On connaît la réponse : la prise de conscience par le coupable de sa faute ; le rachat de sa position dans la société parmi ses semblables. On connaît le résultat : il arrive qu’en prison le coupable le devienne un peu plus par une intention accrue de commettre des forfaits.
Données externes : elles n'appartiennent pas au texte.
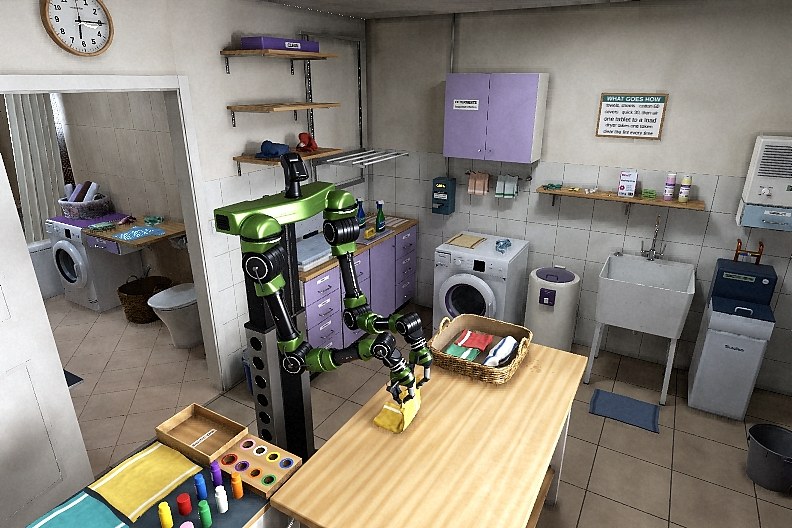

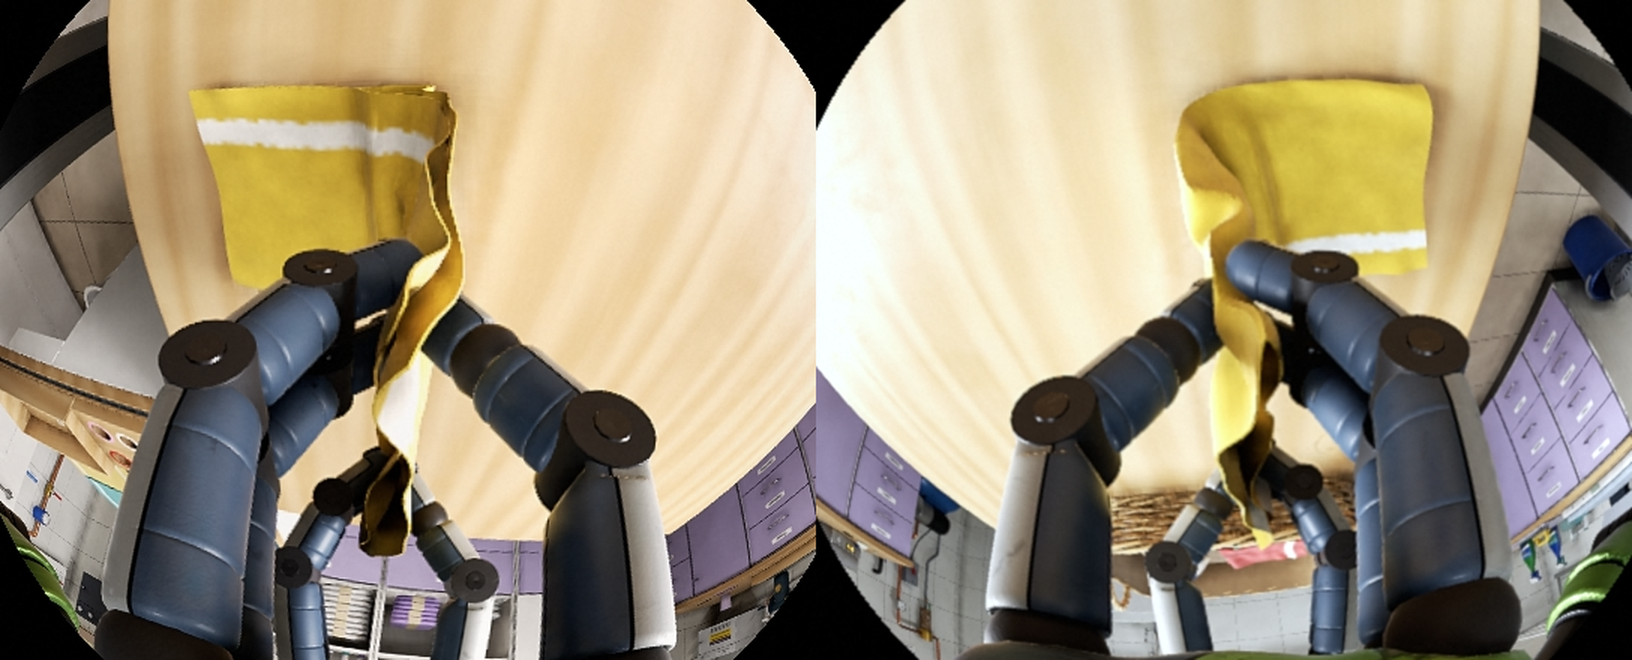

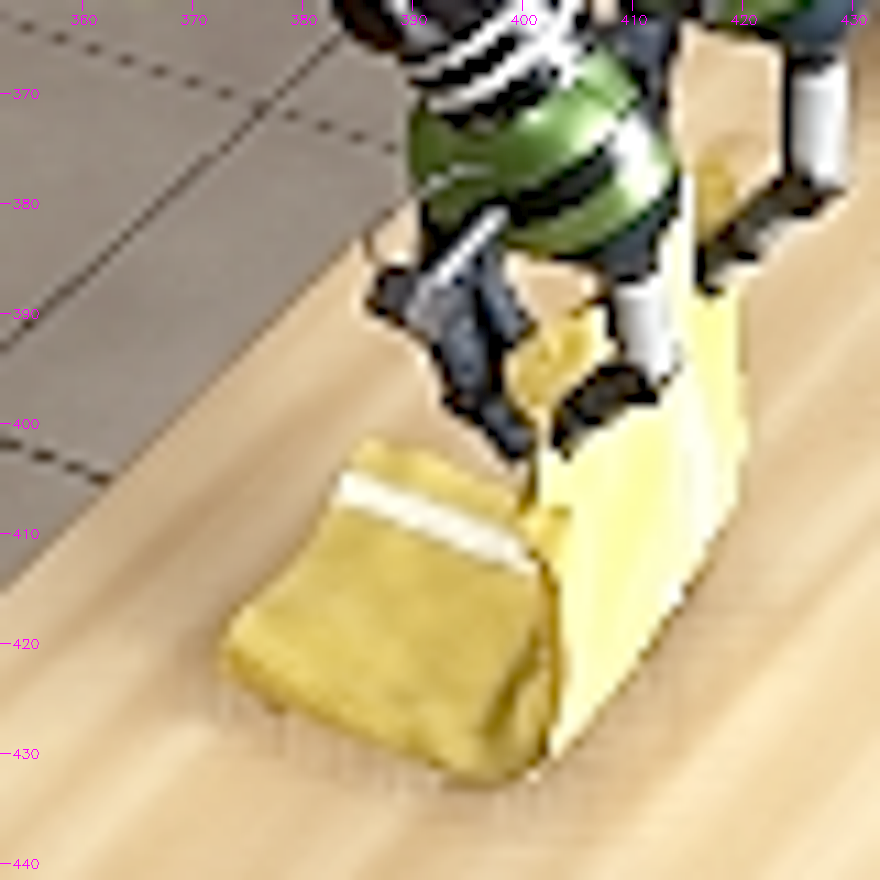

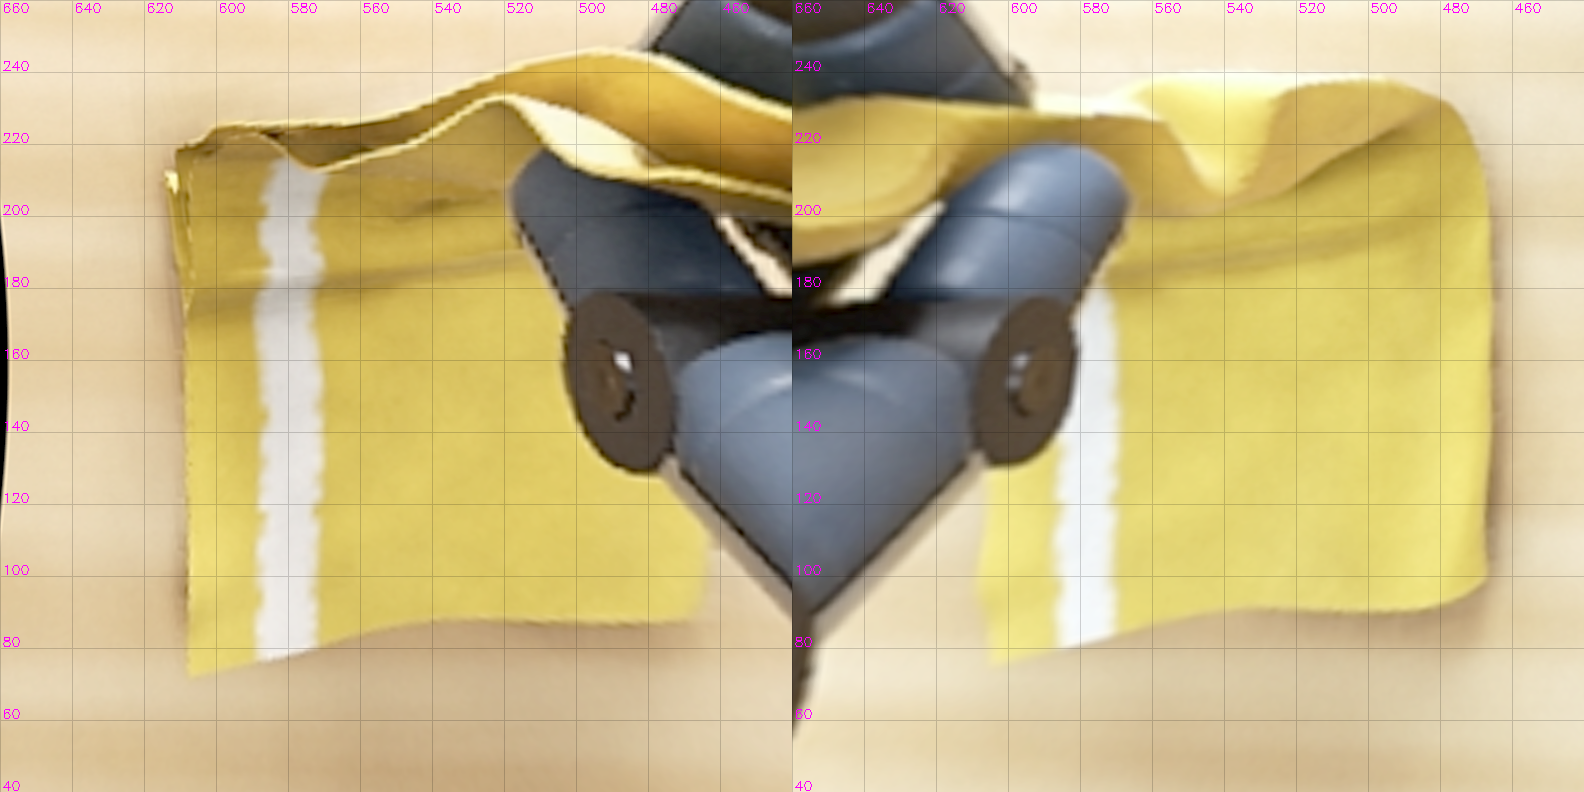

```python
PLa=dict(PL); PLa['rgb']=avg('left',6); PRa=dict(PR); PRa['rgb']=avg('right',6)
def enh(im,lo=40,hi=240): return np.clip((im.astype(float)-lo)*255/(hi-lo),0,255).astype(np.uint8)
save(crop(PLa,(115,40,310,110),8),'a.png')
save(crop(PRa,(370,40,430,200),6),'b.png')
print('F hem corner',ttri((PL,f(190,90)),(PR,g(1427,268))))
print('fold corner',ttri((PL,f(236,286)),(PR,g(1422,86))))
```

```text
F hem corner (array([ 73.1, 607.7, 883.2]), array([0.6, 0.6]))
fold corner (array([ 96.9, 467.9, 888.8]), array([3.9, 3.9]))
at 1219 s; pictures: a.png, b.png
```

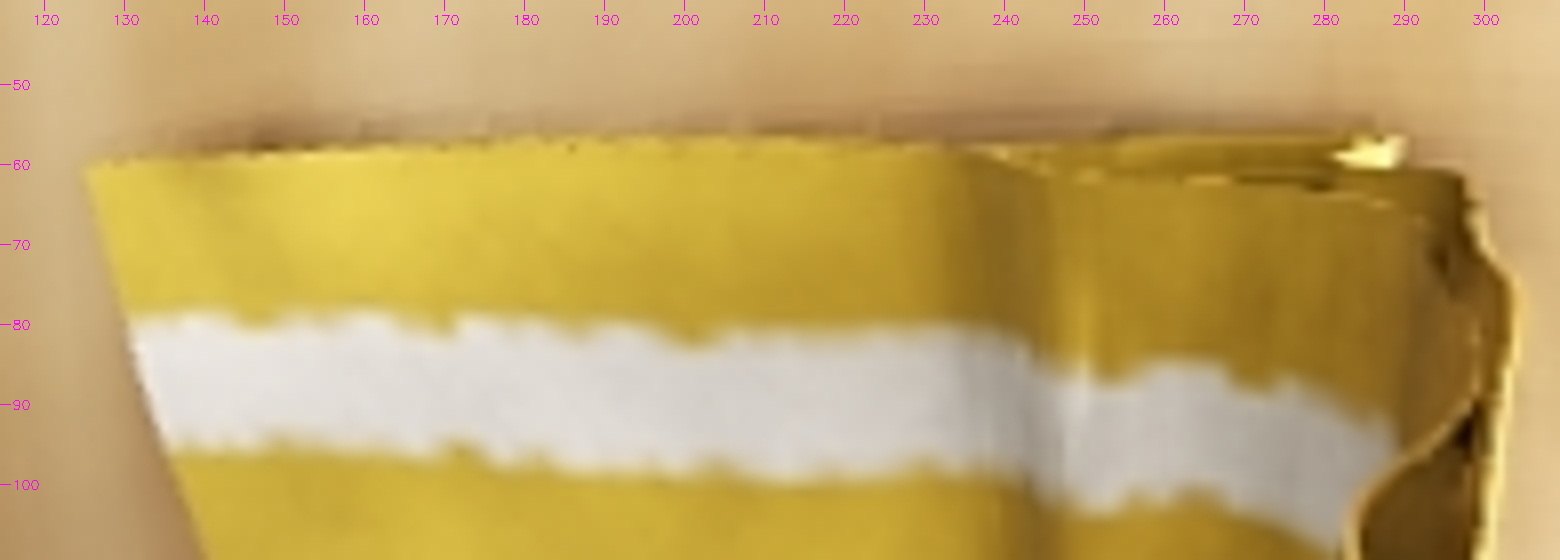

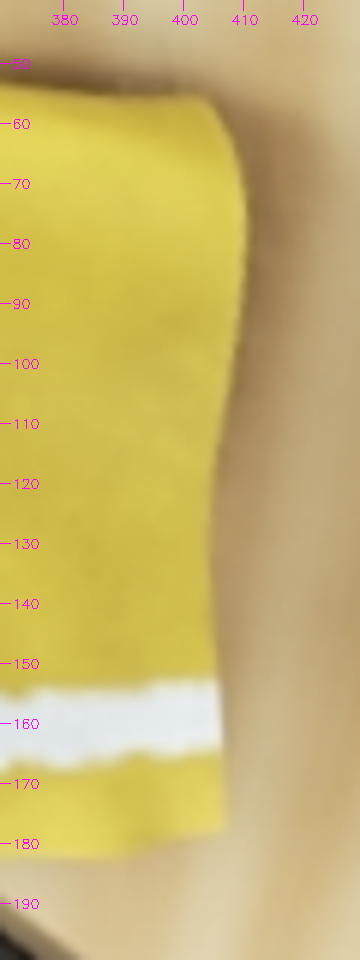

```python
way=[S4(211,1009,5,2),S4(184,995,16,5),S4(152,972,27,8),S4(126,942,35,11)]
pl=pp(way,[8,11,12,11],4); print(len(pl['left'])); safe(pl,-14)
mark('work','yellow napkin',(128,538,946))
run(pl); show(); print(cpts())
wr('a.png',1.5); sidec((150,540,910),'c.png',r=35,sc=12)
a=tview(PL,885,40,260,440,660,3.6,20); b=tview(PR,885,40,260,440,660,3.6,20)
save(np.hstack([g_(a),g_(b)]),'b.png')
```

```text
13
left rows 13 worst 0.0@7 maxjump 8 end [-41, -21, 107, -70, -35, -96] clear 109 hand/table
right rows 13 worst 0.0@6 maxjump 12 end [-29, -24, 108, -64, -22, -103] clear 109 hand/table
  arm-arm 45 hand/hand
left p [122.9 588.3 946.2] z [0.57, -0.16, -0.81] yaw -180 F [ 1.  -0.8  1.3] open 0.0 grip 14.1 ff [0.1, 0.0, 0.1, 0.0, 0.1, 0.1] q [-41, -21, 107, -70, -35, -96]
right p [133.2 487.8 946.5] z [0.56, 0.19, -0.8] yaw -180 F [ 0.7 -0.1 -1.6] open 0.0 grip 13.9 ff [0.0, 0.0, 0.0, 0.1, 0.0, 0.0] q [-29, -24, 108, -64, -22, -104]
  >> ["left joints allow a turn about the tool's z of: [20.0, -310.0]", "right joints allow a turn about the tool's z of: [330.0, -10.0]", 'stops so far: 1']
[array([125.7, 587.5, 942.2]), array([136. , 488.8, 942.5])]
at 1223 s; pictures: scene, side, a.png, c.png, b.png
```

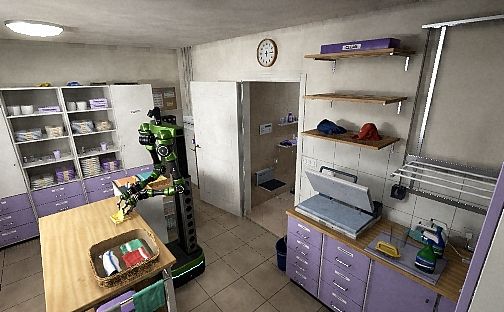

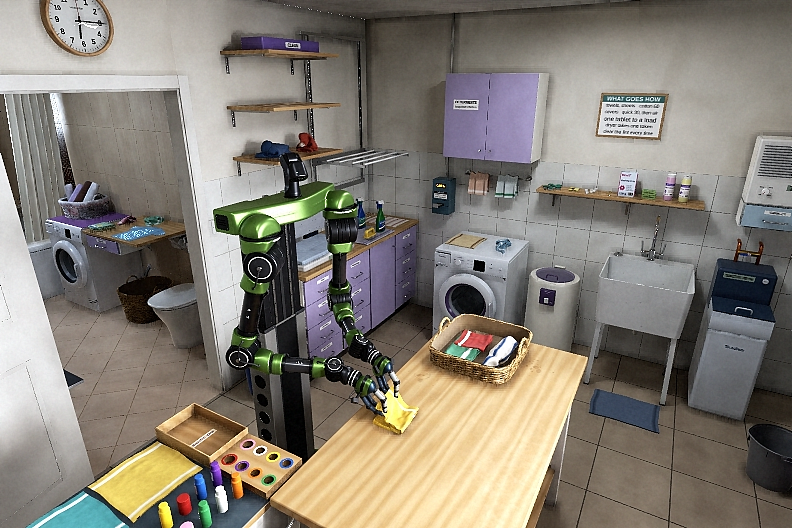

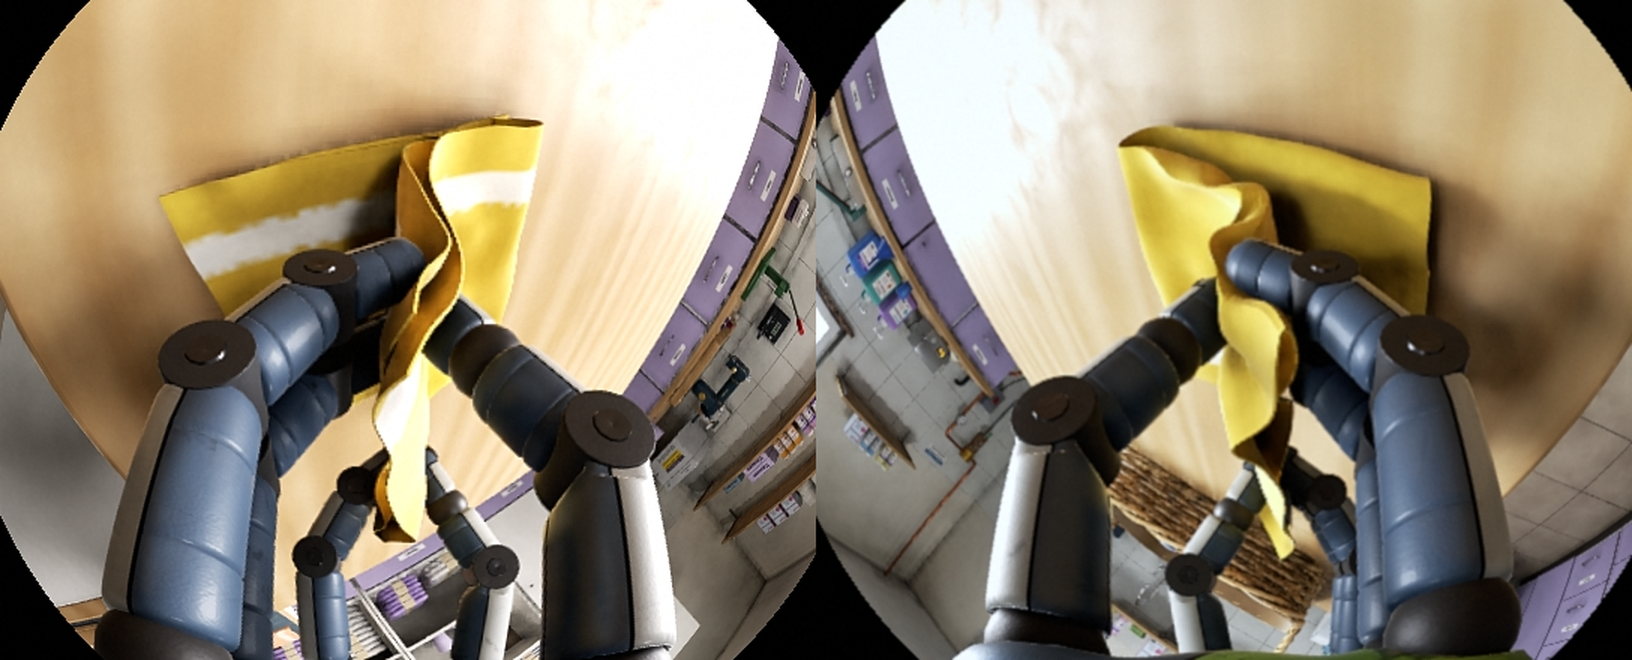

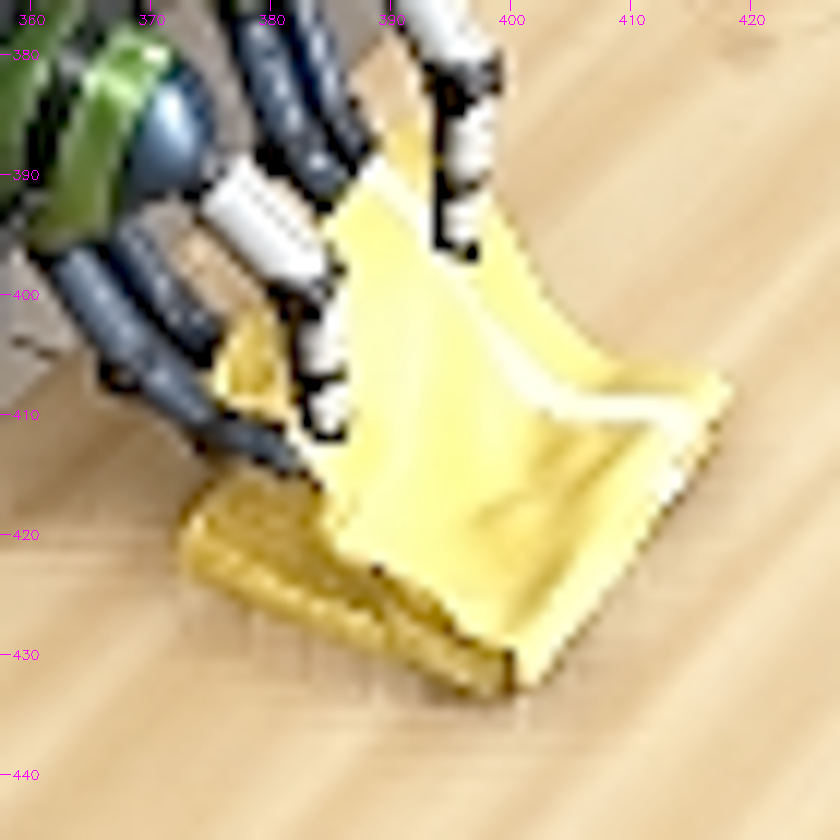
Lorsqu’il sort de prison les honnêtes gens le considèrent comme un criminel, la sanction pouvant bien éventuellement compenser la faute, mais en aucun cas changer sa nature de criminel.

On est donc devant un double échec de la sanction judiciaire : impuissante à satisfaire le ressentiment des victimes (ou si elle le fait, elle crée du ressentiment chez le coupable), elle est dénoncée comme injuste ; insuffisante pour faire respecter la loi et éviter la récidive, elle est rejetée comme inappropriée.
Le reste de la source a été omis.